The following corollary summarizes the above discussion:

### Corollary 1

The socially optimal time trajectory can be implemented in competitive partial equilibrium with a standard Pigou tax, \(\tau _{t}^{sp}\), if and only if \(\delta =\zeta \). Otherwise, the Pigou tax must be combined with sector specific investment taxes and subsidies, \(\theta _{t}^{i,sp}\ne 0\), to implement the social optimum (\(\forall i\)). Further, an extraction tax, \(\phi _{t}^{i,sp}>0\), is needed on extraction of scarce resources (\(\forall i>\tilde{i}\)).

### Proof

The corollary follows directly from Proposition 1.

Note that the sector specific taxes and subsidies, \(\theta _{t}^{i,sp}\) and \(\phi _{t}^{i,sp}\), in general differs between sectors (or technologies), even though all sectors have the same private discount factor \(\delta \).

### Dynamic Effects of Future Emission Taxes

In practice, it may be hard for lawmakers to enact an emission tax immediately (Di Maria et al. 2017). In this Sect. 1 analyze dynamic effects of future emission taxes. The other taxes are set to zero (\(\theta _{t}^{i}\equiv \phi _{t}^{i}\equiv 0\)). Lemma 1 implies that a credible announcement of increased future emission taxes has three key effects in the electricity market:

*(a) Reduced fossil fuel demand from power plants* Future emission taxes increase the future cost of burning fossil fuels. The decline in future emission intensive fossil-fueled electricity generation implies that optimal fossil-fueled power plant capacity will be lower in the future. This reduces the profitability of investment in, e.g., coal-fired power plants, and thereby the demand for coal (cf., a lower \(\lambda _{t}^{i}\) for emission intensive energy in Lemma 1).

*(b) Increased supply of electricity generated from (sufficiently) low-emission energy sources* Future emission taxes imply higher supply costs for emission intensive fossil-fueled power plants. Hence, low-emission electricity generation sources, like renewables or nuclear power, gain a competitive advantage when the tax is implemented. This increases the profitability of investing in low-emission electricity generation capacity (cf., a higher \(\lambda _{t}^{i}\) for low-emission energy in Lemma 1). The associated increase in non-fossil electricity generation capacity reduces the electricity market equilibrium consumption of fossil fuels.^{Footnote 20}

*(c) Increased current supply of fossil fuels* Future taxes decrease the future value of the fossil fuel resource (cf., a lower value on the Hotelling rent \(\mu _{t}^{i}\) for \(\forall i>\tilde{i}\) in Lemma 1). Hence, it is profitable with faster extraction. This is the well-known (weak) green paradox (see, e.g., Sinclair 1992; Sinn 2008; Gerlagh 2011). In particular, Sinclair (1992) and Sinn (2008) caution against environmental policies that become more stringent with the passage of time, because such policies will accelerate resource extraction and, thereby, accelerate global warming.
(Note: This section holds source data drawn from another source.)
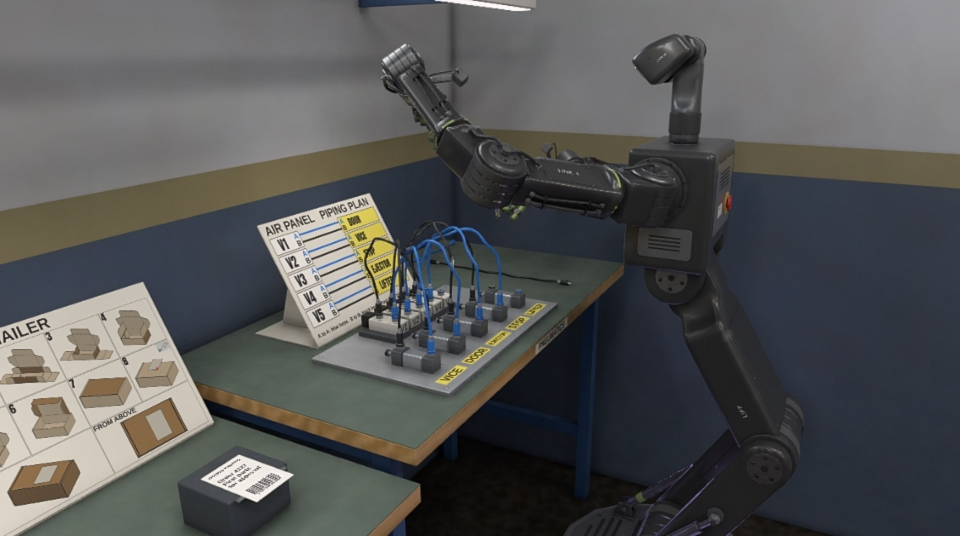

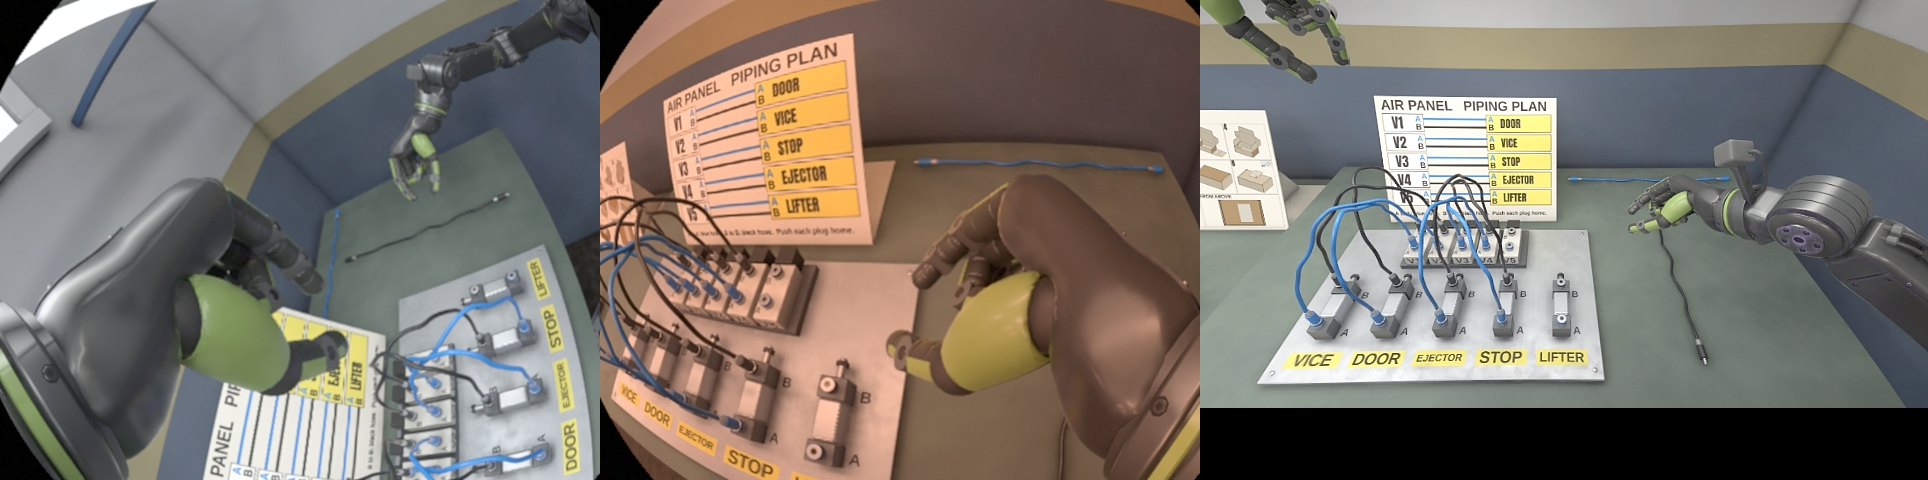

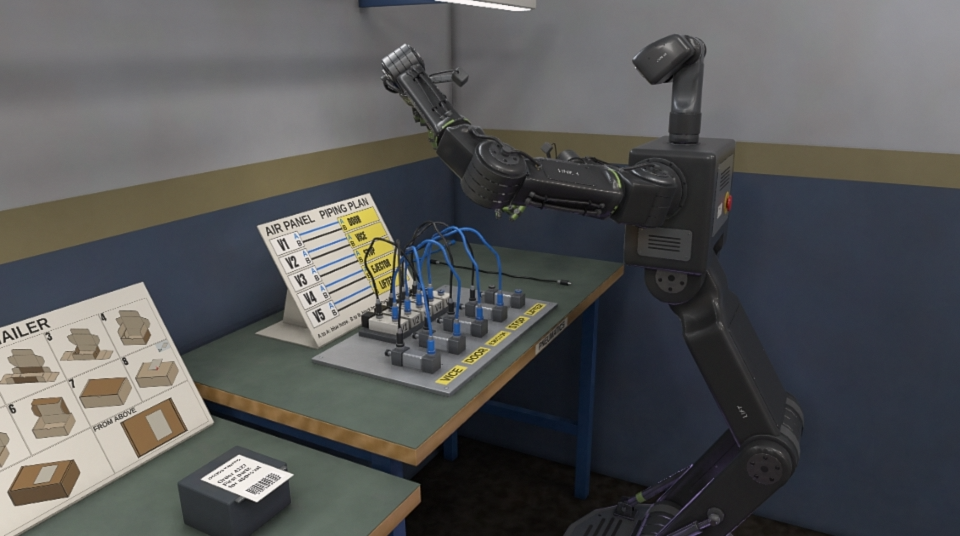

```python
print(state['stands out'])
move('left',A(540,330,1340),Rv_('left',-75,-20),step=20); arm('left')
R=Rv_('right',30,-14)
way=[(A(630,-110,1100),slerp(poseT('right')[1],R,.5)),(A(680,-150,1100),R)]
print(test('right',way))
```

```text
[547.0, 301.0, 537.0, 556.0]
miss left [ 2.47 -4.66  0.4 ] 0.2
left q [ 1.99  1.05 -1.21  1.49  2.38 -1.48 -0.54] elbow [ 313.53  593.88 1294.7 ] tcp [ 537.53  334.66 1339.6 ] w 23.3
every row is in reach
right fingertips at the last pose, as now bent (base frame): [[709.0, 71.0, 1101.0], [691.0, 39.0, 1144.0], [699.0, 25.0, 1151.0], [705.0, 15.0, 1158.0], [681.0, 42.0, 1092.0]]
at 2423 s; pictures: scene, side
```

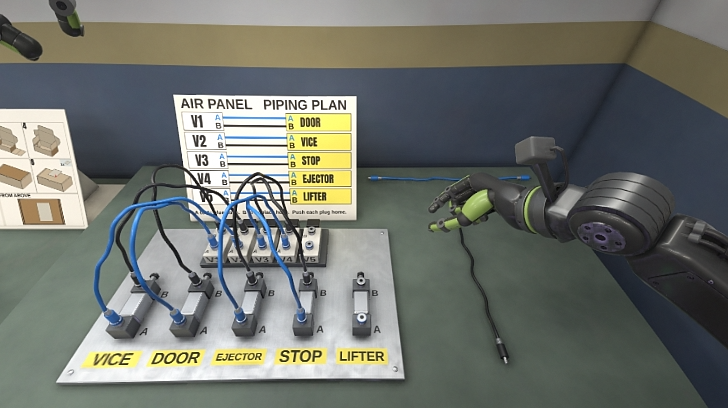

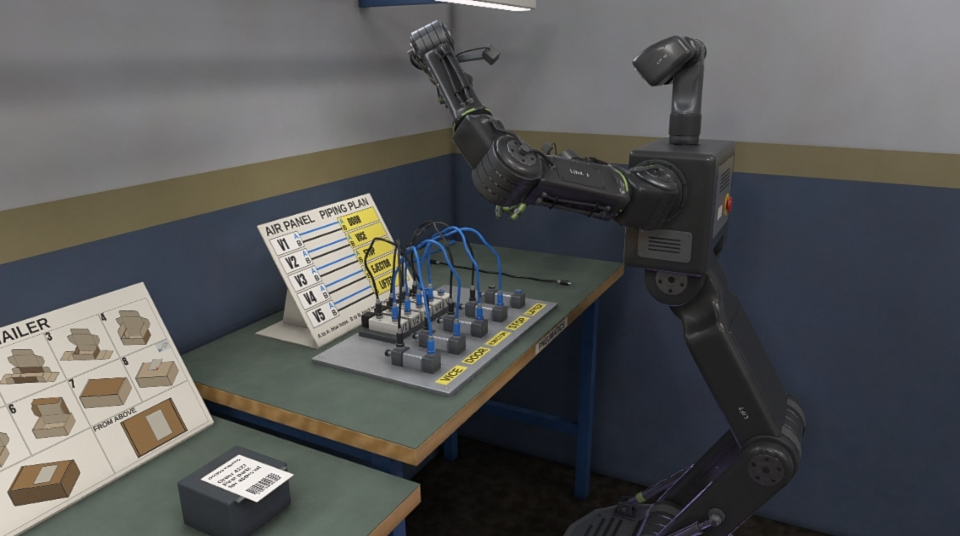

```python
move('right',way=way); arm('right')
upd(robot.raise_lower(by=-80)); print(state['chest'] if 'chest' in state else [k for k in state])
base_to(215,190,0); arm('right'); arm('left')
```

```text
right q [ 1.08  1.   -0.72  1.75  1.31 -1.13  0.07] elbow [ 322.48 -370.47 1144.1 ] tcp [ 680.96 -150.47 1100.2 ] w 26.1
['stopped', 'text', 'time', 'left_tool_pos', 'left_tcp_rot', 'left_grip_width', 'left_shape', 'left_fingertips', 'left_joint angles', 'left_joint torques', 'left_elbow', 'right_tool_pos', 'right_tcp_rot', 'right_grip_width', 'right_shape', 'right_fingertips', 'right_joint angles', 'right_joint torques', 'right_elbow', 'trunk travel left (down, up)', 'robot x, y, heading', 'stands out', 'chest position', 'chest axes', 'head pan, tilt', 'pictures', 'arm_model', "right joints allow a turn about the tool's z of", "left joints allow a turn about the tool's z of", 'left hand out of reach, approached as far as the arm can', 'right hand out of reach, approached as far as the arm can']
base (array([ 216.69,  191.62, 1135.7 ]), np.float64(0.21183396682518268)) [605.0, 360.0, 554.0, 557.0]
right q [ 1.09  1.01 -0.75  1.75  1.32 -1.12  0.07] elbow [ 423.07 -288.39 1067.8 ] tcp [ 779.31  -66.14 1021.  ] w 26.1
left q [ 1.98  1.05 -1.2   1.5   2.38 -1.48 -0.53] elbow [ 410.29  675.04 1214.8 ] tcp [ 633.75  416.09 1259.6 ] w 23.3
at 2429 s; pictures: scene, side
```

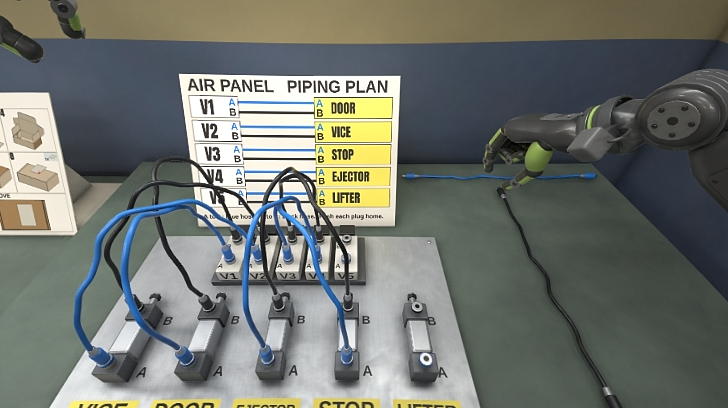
Whereas the resource scarcity dynamic (*c*) suggest that exhaustible fossil fuel extraction accelerates following signaling of future environmental policies, the capacity stock dynamics (*a*) and (*b*) have the opposite effect. From a theoretical point of view, it is therefore ambiguous whether current emissions increase or decrease following signaling of stringent future climate policy, given that resource exhaustibility, capacity constraints and convex investment costs are present. The capacity stock mechanisms (*a*) and (*b*) strongly dominate the supply side mechanism (*c*) put forth by the green paradox literature in the numerical Sect. 3.3 below. One reason is that mechanism (*c*) only really matters for oil and gas fueled power plants (the resource rent is small for coal). The above discussion suggests that emissions will unambiguously decline following the tax announcement if scarcity (mechanism *c*) is negligible or non-existent.^{Footnote 21} The mechanics discussed above act on current production via the shadow prices on capacity (\(\lambda _{t}^{i}\), mechanisms *a* and *b*) and the resource stock (\(\mu _{t}^{i}\), mechanism *c*). Figure 11 in “Appendix A” graphs how these shadow prices are affected by the tax announcement in the numerical simulations.
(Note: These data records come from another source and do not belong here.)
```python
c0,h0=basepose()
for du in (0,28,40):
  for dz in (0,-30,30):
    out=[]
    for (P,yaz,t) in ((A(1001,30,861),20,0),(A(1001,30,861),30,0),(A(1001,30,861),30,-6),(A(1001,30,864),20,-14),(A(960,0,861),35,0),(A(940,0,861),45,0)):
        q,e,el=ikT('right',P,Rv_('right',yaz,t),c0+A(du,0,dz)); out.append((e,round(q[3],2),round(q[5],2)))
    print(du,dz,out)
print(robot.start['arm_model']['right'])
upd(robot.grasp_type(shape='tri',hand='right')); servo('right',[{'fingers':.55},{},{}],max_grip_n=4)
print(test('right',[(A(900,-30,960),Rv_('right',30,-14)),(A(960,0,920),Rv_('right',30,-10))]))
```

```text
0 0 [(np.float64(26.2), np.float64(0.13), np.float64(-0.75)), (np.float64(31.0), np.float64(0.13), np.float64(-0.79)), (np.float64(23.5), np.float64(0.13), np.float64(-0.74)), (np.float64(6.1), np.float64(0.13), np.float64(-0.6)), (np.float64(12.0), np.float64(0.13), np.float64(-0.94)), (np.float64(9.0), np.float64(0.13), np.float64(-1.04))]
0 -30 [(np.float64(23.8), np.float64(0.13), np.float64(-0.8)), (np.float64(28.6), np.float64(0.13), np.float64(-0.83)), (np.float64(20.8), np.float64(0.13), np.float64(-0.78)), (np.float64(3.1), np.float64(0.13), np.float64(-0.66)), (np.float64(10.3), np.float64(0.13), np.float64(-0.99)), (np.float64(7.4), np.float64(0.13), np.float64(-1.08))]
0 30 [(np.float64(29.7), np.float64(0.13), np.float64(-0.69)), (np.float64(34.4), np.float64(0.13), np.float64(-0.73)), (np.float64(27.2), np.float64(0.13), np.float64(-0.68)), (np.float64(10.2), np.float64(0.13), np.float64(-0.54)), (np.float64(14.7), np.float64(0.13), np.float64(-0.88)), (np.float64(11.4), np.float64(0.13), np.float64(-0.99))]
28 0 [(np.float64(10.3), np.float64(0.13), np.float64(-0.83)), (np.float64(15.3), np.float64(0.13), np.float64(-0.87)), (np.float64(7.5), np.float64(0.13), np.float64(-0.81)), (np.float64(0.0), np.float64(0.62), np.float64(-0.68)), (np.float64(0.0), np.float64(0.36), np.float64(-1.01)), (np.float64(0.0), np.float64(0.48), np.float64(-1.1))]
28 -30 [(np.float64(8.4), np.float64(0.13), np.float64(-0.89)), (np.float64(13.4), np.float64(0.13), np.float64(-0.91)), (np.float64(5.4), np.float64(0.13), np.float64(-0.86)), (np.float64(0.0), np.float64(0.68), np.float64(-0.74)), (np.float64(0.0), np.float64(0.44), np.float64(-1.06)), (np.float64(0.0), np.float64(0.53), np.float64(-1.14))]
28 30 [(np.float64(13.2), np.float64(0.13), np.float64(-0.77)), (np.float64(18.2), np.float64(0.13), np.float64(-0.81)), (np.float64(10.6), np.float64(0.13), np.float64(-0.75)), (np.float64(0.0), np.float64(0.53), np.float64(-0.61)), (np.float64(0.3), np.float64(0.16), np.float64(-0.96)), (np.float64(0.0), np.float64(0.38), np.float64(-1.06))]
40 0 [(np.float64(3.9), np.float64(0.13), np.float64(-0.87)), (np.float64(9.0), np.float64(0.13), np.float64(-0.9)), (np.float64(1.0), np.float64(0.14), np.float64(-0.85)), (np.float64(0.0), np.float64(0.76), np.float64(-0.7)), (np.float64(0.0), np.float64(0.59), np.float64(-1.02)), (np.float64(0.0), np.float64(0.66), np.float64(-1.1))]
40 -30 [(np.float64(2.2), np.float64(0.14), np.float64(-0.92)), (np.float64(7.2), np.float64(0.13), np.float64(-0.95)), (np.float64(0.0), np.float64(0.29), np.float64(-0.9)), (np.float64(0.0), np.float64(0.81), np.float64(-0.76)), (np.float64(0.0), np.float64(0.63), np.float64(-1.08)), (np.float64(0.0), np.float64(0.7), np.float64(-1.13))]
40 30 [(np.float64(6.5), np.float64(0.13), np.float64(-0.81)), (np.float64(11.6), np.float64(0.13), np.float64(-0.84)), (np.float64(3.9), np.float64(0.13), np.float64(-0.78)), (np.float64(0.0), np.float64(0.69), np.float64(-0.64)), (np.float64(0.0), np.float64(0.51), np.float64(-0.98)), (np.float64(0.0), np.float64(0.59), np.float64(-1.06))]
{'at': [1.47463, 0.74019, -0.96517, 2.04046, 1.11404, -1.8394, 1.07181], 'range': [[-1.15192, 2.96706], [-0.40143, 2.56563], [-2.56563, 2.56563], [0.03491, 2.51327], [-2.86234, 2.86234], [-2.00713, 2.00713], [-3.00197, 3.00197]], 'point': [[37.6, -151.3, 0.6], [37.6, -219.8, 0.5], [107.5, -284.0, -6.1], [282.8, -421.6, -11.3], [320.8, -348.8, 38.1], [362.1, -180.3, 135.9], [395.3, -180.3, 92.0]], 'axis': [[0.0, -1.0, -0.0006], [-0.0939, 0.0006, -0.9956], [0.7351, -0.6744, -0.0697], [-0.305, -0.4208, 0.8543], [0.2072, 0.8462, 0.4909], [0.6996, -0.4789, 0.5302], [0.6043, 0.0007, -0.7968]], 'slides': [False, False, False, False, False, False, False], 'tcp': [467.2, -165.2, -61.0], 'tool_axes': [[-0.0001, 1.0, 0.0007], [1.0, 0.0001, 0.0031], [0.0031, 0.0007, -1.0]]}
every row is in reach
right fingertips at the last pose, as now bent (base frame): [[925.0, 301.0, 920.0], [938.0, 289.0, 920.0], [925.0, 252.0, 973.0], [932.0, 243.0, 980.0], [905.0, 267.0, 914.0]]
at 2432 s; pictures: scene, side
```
### Second-Best Emission Taxes

The optimal tax scheme given in Proposition 1 involves taxes or subsidies that differs across sectors (\(\theta _{t}^{i}\) and \(\phi _{t}^{i}\)). In this section, I consider the case where the regulator is constrained to \(\theta _{t}^{i}\equiv \phi _{t}^{i}\equiv 0\) and the representative firms’ discount rate exceeds the social discount rate (\(\delta <\zeta \)).^{Footnote 22} Then, whereas the Pigou tax \(\tau _{t}^{sp}\) still perfectly balances environmental damages with (flow) abatement cost, the transition towards a less emission intensive production capacity mix is too slow as compared with the socially optimal trajectory (cf., the need for investment taxes and subsidies \(\theta _{t}^{i,sp}\) when \(\delta <\zeta \) in Proposition 1). The transition towards a cleaner capacity mix can then be accelerated by announcing a future emission tax that is above the Pigouvian tax.
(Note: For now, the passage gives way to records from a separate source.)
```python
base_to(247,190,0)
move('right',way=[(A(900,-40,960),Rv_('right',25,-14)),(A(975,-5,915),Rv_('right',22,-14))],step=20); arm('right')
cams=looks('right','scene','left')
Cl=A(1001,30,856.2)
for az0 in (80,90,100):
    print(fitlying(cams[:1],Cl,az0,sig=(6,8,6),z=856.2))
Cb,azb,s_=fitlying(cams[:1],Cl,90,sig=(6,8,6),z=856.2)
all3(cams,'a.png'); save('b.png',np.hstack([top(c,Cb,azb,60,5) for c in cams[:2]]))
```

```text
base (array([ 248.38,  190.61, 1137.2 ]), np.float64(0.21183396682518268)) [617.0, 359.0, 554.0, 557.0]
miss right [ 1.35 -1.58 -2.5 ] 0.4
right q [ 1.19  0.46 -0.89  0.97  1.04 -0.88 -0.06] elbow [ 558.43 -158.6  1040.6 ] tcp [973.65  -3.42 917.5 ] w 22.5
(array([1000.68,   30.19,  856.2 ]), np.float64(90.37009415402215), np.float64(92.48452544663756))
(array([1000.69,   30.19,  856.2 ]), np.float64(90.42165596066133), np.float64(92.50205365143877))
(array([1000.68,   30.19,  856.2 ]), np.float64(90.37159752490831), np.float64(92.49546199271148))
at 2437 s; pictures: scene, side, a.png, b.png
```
We observe that a policy involving announcement of a future tax above the Pigouvian tax will be subject to the mechanisms discussed in Sect. 2.3 (i.e., we have an increase from the Pigouvian tax to an emission tax that is higher during the transition). Of particular interest, higher future emission cost decreases future production from relatively emission intensive power plants, which again decreases their shadow price on capacity \(\lambda _{t}^{i}\) and, hence, investment in emission intensive production capacity. By the same reasoning, investment in (sufficiently) low-emission investment capacity increases. Hence, a future emission tax above the Pigouvian level has similar effects as the optimal investment tax in Proposition 1. This suggests that welfare may be increased by implementing a tax above the Pigouvian level during the transition period, given that \(\delta <\zeta \) and that mechanisms (*a*) and (*b*) dominate mechanism (*c*). Note that this argument only applies to future emission taxes; i.e., the regulator has no incentive to tax emissions above marginal environmental damages in the current time period. On the contrary, taxing current emissions above \(\tau _{t}^{sp}\) unambiguously reduces welfare, because marginal abatement cost is then larger than marginal environmental damages.

Assume mechanisms (*a*) and (*b*) dominate mechanism (*c*). Then, the regulator faces the following trade-off: On the one hand side, a tax above the Pigouvian level increases welfare by accelerating the change in production capacity necessary for the transition towards less emission intensive electricity generation. On the other hand side, there is a loss by taxing current emissions above the Pigouvian level, because marginal abatement cost is then higher than marginal environmental damage. It will increase welfare to tax emissions above the Pigouvian level if and only if the former effect dominates the latter. These dynamics are examined numerically in Sect. 3.2, where the second-best emissions tax trajectory turns out to be markedly above the Pigouvian tax during the transition period; see Fig. 4.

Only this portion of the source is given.